Find x in the figure
A triangle has 2 angles. 35 and 40.
y is unknown
x is unknown
Determine the value of x if the angle has to add to 180°
In a triangle, the total sum of all angles is 180 degrees.
So, if you have 2 angles of 35 and 40 degrees, then you can find the third angle by subtracting the given angles from 180.
180 - 35 - 40 = 105 degrees.
So, x = 105 degrees.
To find the value of x, we need to determine the measure of the third angle of the triangle using the given angle measures of 35° and 40°.
We know that the sum of the angles in a triangle is 180°.
Let's assume that the third angle measure is y.
Therefore, we can write the equation: 35° + 40° + y = 180°.
To find y, we'll isolate it on one side of the equation by subtracting 35° and 40° from both sides:
y = 180° - 35° - 40°.
Simplifying the right side of the equation:
y = 180° - 75°.
Calculating:
y = 105°.
So, the value of y is 105°.
To find x, we can use the fact that the sum of the angles in a triangle is 180°:
x + 35° + 105° = 180°.
Simplifying the equation:
x + 140° = 180°.
To isolate x, we'll subtract 140° from both sides:
x = 180° - 140°.
Calculating:
x = 40°.
Therefore, the value of x is 40°.
To find the value of x, we need to use the fact that the sum of the angles in a triangle is always 180 degrees.

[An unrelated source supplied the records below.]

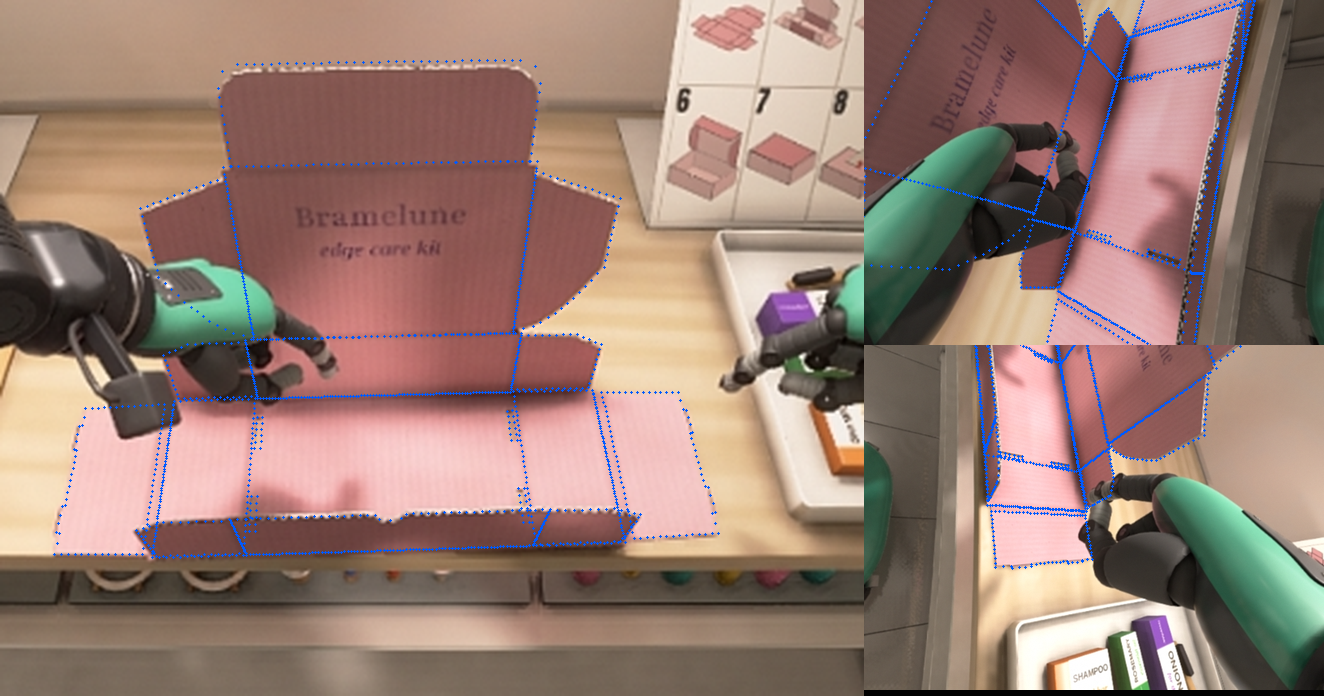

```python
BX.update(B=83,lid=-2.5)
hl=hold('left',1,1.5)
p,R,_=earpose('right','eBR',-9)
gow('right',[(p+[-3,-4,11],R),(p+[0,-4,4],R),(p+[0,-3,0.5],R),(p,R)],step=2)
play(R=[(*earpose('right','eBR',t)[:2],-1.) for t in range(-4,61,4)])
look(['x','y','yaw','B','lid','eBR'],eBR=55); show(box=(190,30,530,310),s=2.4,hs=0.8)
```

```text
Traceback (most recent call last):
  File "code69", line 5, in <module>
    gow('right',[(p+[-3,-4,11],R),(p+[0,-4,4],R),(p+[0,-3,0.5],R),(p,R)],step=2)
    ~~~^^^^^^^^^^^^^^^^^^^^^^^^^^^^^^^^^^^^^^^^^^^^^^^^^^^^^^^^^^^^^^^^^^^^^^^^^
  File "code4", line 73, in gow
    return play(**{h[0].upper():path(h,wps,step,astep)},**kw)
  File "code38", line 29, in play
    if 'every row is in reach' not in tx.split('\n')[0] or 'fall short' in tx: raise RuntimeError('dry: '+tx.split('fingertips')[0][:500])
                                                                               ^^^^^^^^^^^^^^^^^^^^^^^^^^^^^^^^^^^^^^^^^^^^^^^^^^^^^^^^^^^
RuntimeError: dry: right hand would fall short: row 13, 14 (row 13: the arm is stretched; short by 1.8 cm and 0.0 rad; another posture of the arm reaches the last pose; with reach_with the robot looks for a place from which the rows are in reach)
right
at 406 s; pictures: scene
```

Given that two angles of the triangle are 35 degrees and 40 degrees, let's denote the third angle as x.
To find the value of x, we can use the equation:
35 + 40 + x = 180
We can simplify this equation by adding the known angles:
75 + x = 180
Next, let's isolate x by subtracting 75 from both sides of the equation:
x = 180 - 75
Calculating the right side of the equation:
x = 105
Therefore, the value of x is 105 degrees.